There were three commissioners who assisted Don
Drummond: Dominic
Giroux, Susan Pigott and Carol Stephenson. According to the report they
"brought to this work long and varied experience and keen minds that
added enormously to the quality of our thinking." But whose interest
does this experience and
these qualities serve?
The displaced Ontario and Quebec Bell operators know
well the
experience and quality of the thinking and work of Carol Stephenson.

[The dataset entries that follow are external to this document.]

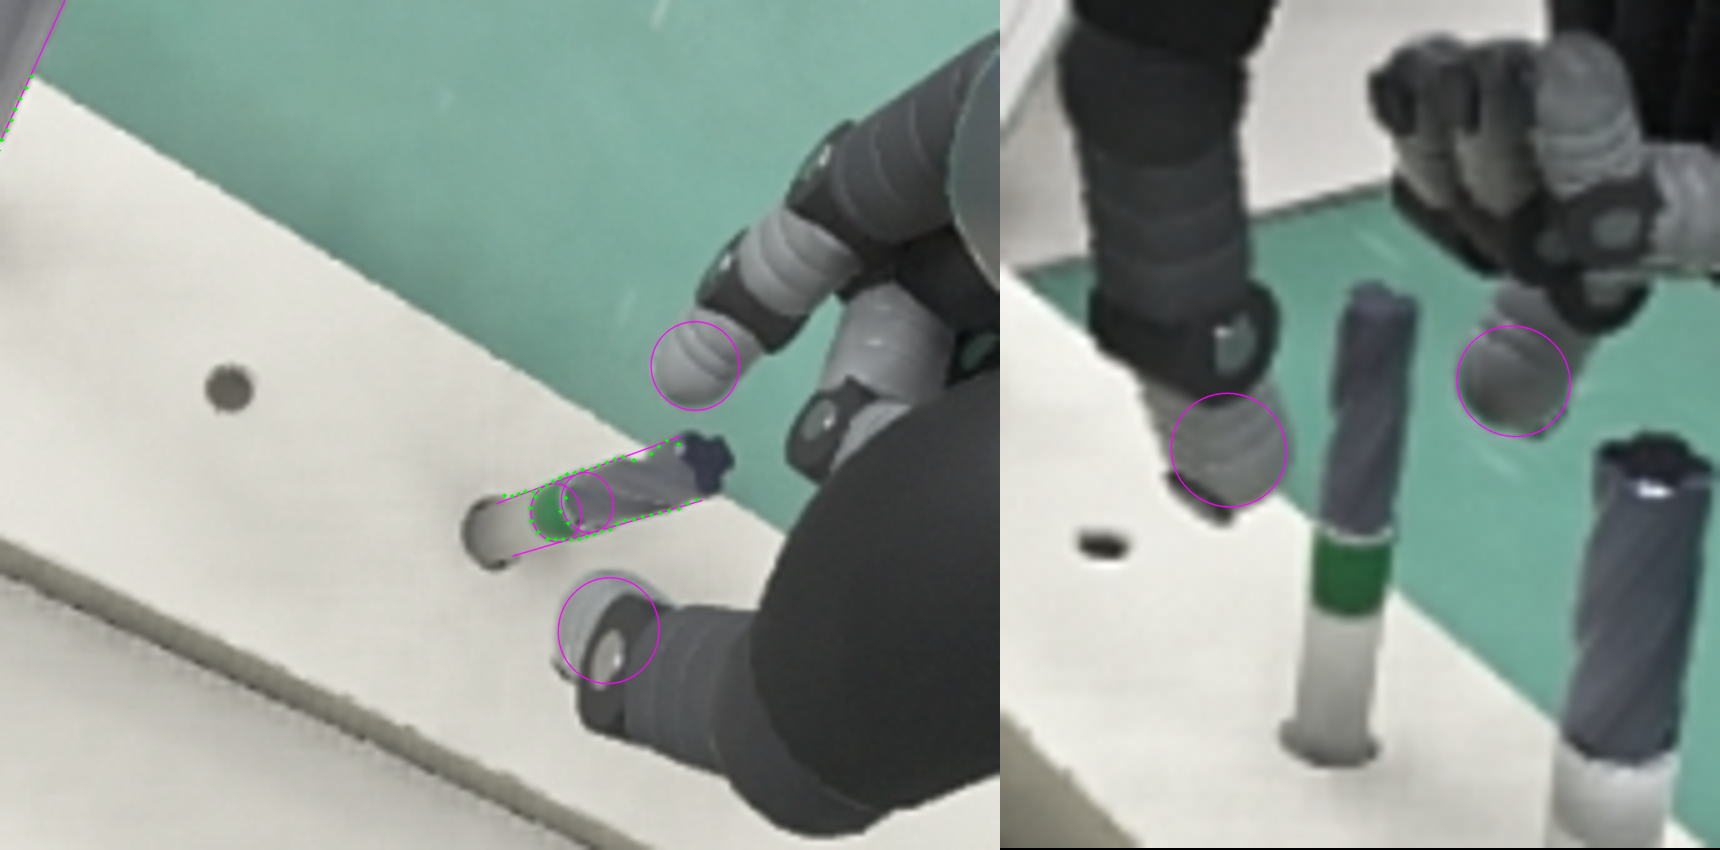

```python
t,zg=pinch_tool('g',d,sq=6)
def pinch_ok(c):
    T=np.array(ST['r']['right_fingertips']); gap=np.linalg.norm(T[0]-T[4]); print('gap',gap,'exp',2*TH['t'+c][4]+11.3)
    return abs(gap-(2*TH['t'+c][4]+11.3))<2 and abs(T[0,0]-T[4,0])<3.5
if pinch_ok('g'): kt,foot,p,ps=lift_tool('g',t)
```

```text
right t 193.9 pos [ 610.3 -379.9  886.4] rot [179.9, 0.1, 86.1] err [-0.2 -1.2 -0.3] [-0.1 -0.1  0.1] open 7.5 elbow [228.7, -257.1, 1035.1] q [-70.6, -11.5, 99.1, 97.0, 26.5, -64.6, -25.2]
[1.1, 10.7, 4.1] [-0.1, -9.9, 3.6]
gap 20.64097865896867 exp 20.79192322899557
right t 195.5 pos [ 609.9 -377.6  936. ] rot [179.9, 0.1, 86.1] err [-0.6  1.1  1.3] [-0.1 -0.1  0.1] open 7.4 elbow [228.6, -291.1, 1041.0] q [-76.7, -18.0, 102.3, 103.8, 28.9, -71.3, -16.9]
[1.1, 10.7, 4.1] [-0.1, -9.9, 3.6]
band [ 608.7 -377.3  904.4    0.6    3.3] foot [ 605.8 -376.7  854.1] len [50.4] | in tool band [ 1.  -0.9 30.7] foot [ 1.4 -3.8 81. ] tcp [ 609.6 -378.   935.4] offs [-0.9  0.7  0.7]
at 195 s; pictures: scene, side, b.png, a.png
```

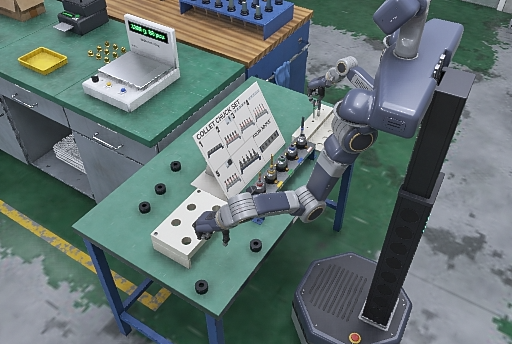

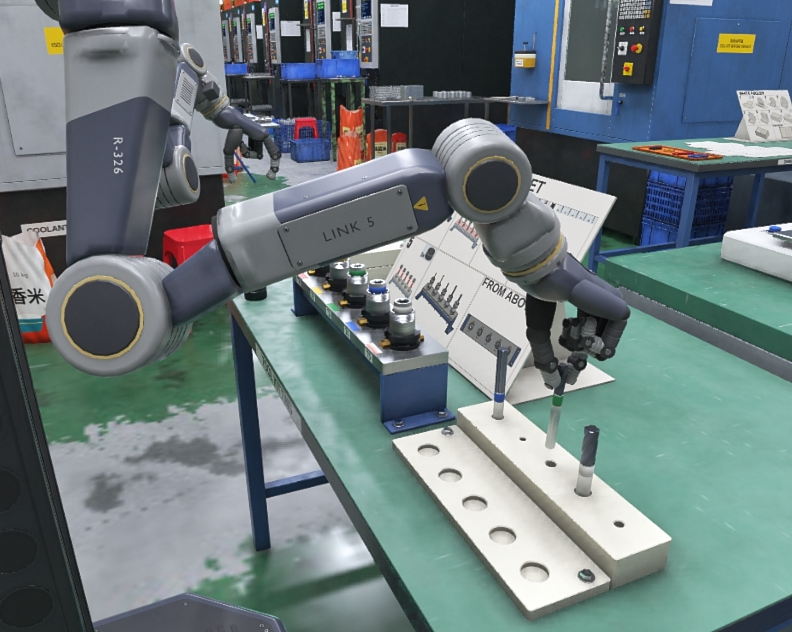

Ms. Stephenson began her career at Bell Canada in 1973. She rose to a
number of executive positions at the company, including Vice President
of Bell Canada and President
and Chief Operating Officer (Americas) of BCE Media. She left BCE in
1999. The last year of her "quality" work was implementing cuts and
attacks on the livelihood, wages and pensions of the 3,400 Bell
operators in Ontario and Quebec. She brought the experience of
attacking workers' resistance and organizations
to the Drummond Commission. Stephenson has brought from the private
sector the template for labour relations and compensation to the public
sector in Ontario through her role as commissioner. The Bell operators
have their experience with her and fought to oppose monopoly right over
the years of her reign.
The college part-time
workers have recent experience with a
government that implemented unilateral anti-worker changes to labour
relations and the delivery of services. The McGuinty government is no
stranger to these recommendations. College workers continue to fight
for the right to unionize. Full-time faculty
and support staff, seeking wages and working conditions commensurate
with the work they do, are familiar with a government that refuses to
work with them, impose offers, squashes collective bargaining and
negates their union bargaining committees for months on end over the
past three years.
The aim of this government
has been to change the
delivery of
services and alter the labour relations by denying the rights of the
workers, doing away with good faith bargaining of collective agreements
and undermining the learning conditions of the students by destroying
the working conditions of the education
workers.
Such is the present experience over the past eight
months of the
University of Toronto (U of T) teaching assistants who have been facing
obstruction by the U of T administration. This administration is
pleased to implement the Drummond report recommendations in advance by
threatening to unilaterally impose
their offer of concessions including cuts to research grants, rather
than negotiate. This has been the recent tenor labour relations in
Ontario.
When the Drummond Commission says, "Any
government wanting to change the delivery of services must work with
the people who deliver those services and with the unions that
represent those people," it does not uphold public right, neither does
it defend the right of workers to a livelihood.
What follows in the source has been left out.